La atención se centra ahora en el informe de empleo de julio, que se publicará el viernes. Los economistas anticipan un repunte respecto a las cifras del mes anterior y que se mantenga la tendencia de expansión moderada. Teniendo en cuenta la postura moderada de la Fed, la intervención cambiaria sobre el yen y el avance hacia un acuerdo entre Estados Unidos e Irán, consideramos que la trayectoria de menor resistencia para el dólar sigue siendo a la baja.
GBP
La reunión del Banco de Inglaterra de la semana pasada concluyó con un tono considerablemente más moderado de lo que sugería la votación de 6 a 3 a favor de mantener los tipos sin cambios. Las comunicaciones que acompañaron la decisión apuntan a que serán necesarios cambios significativos en la inflación para que las próximas votaciones se inclinen hacia una subida de tipos. El Comité de Política Monetaria señaló claros indicios de desinflación y escasa evidencia, hasta la fecha, de efectos de segunda ronda, al tiempo que revisó a la baja sus pronósticos de inflación, situando el máximo en torno al 3 % a finales de año. Este desajuste entre la votación y el discurso es inusual y, a nuestro juicio, refleja una marcada división entre halcones y palomas dentro del comité.
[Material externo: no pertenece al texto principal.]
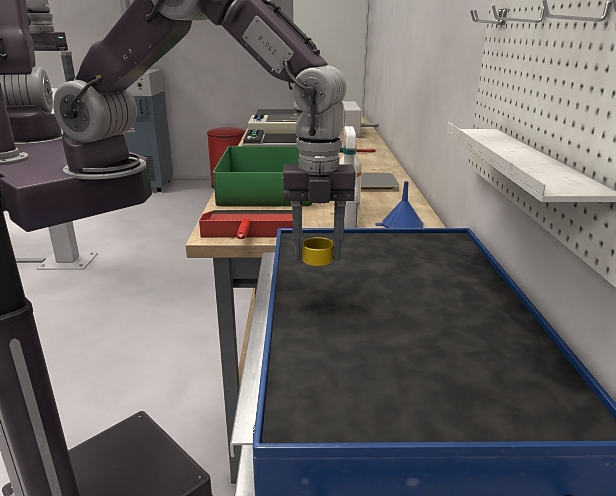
Los miembros más hawkish argumentarán que el repunte de los precios de la energía justifica un endurecimiento preventivo. No obstante, este razonamiento solo sería válido si la perturbación amenazara con trasladarse a la inflación subyacente, algo que, al parecer, la mayoría del comité no contempla. Seguimos considerando que no habrá cambios en los tipos este año y, de hecho, los propios mercados empiezan a cuestionar esta posibilidad. Sin embargo, este giro moderado quedó eclipsado por las noticias de la Reserva Federal del día anterior, por lo que la libra esterlina se estabilizó frente al euro y registró un repunte significativo frente al dólar.